Krächz . »Zur Hölle verdammt. Zur Hölle verdammt.«
Alicia wartete darauf, dass er noch etwas sagte, aber er grummelte bloß unverständlich vor sich hin, rieb sich die Augen und marschierte hin und her. Schließlich hielt er an, und als sich ihre Blicke trafen, sah sie, wie aufgewühlt er war.

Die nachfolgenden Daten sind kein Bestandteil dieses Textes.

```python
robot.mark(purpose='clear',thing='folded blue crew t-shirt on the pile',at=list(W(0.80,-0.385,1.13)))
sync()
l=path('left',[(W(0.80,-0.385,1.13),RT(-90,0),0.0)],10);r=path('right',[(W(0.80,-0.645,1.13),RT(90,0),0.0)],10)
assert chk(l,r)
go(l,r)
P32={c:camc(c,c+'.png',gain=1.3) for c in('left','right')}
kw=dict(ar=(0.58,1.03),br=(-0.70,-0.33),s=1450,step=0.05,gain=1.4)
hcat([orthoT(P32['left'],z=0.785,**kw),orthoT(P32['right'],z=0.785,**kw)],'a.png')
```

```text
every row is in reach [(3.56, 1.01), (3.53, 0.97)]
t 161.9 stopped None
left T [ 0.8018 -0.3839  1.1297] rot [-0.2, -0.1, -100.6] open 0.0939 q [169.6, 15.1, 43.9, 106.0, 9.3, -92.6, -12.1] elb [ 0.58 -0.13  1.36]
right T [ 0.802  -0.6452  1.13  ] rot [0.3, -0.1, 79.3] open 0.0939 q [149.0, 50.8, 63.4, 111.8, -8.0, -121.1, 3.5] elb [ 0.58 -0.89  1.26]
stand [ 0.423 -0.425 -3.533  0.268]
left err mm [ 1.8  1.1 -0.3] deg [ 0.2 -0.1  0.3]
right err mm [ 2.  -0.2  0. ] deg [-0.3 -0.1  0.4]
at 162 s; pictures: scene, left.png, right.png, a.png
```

»Ich musste diese Wahl schon einmal treffen, verdammt nochmal.«
»Ich weiß. Deshalb bitte ich dich ja auch nicht, sie nochmal zu treffen. Ich weiß, wohin dein Herz gehört, Blake, ebenso wie ich auch weiß, wo meines hingehört. Ich bitte dich nicht, bei mir zu bleiben, noch will ich dich mit irgendwelchen Machenschaften dazu zwingen.«
Seine Augen wurden zu schmalen Schlitzen, und sein abgehackter Atem erfüllte das Zimmer.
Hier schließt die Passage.